— Вы говорите, в тюрьме ? — переспросил Огастин Франца. — Человек, который ни больше ни меньше как застрелил этого самого, как его там, просто-напросто сидит в тюрьме ? Почему же его не казнили?
— А его казнили, — жестко произнес Вальтер, все больше и больше раздражаясь от того, что его прерывают. — Так, во всяком случае, они полагали: пять пуль всадили ему в шею и в челюсть и проволокли, пиная ногами, через улицу… Однако вернемся к тому, что было со мной в «Байришер-Хоф»…
Но тут кузина Адель откашлялась, издав горлом какой-то звук, похожий на хрип часов, когда они собираются бить, и в первый раз за весь ужин взяла слово.
— Они стреляли в него, а Тони считал выстрелы, — сказала она, выговаривая английские слова медленно и отчетливо, но без всякого выражения и не сводя глаз с Огастина. — Они стреляли из его собственного револьвера, а он пытался припомнить, сколько там оставалось пуль.
— В «Байришер-Хоф»…
— Одна пуля угодила ему в челюсть над зубом мудрости, — твердо продолжала Адель. — Горло ему залило кровью, он захлебывался, а они пинали его, но он не смел шевельнуться: боялся, что они разорвут его на части, если заметят, что он еще жив, — а ему вдруг страшно захотелось жить. — Рассказывая, она нервно крошила в пальцах кусочки хлеба. — Они втащили его во двор резиденции Эйснера и там бросили, считая, что он мертв. Но он услышал, как один из них сказал, что Эйснер умер раньше него, и возликовал в душе. Потом кто-то перебинтовал ему шею, но повязку почти тут же сорвали.
— А потом его подобрали полицейские, — сказал Вальтер, сдавая позиции, — и Зауэрбрух, знаменитый хирург-горловик… Но подумать только, что именно Тони из всех людей на свете совершил это!
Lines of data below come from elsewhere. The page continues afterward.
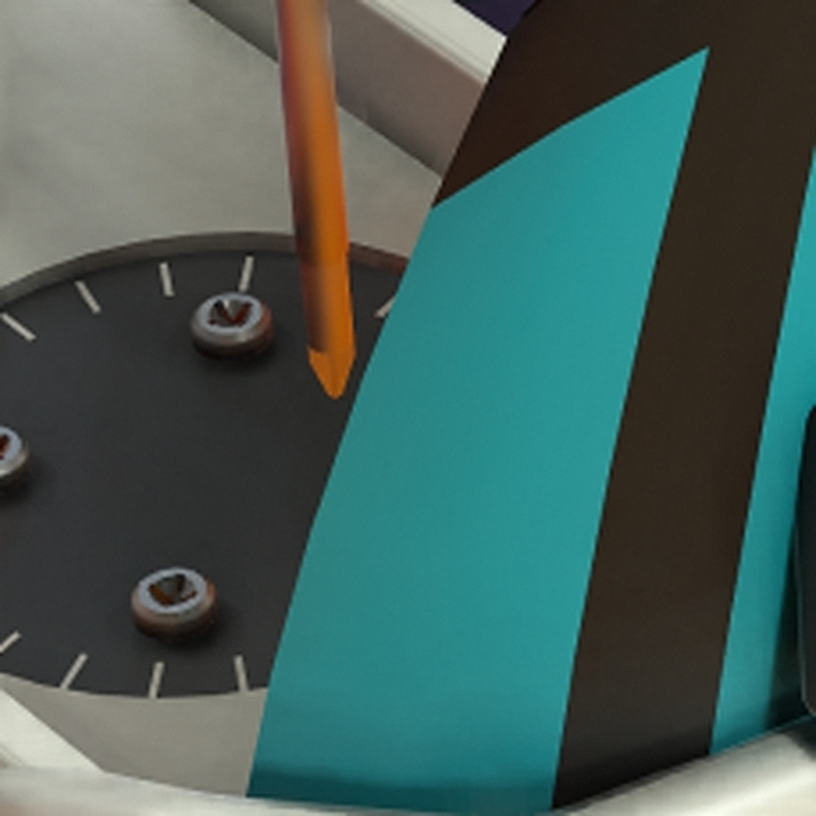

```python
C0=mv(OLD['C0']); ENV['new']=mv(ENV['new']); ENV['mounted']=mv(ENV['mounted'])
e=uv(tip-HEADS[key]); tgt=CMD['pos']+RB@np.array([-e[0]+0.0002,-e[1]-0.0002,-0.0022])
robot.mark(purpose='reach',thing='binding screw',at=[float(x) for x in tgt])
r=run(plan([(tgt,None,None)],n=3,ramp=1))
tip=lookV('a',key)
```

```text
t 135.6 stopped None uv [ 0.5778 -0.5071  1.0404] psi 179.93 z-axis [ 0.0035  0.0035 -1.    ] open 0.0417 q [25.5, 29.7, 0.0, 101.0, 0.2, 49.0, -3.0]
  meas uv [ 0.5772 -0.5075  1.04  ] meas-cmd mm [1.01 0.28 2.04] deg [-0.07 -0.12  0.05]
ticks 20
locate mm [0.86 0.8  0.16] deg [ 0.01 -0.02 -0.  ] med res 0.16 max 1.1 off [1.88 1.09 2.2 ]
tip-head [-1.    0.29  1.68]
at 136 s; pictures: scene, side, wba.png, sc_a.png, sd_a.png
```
Двадцатилетний мальчишка, на которого никто даже внимания не обращал!
Мгновенно его оксфордские дни, когда он сам был двадцатилетним, всплыли в памяти Огастина; вспомнился и приезд к ним старого раздражительного лорда Асквита. Политики, пускающие в ход револьверы! В Англии это непредставимо.
— Что же это было, заговор? — спросил он. — Это было ему поручено?
— Никакого заговора, просто Тони сам, — сказала Адель, сдвинув брови.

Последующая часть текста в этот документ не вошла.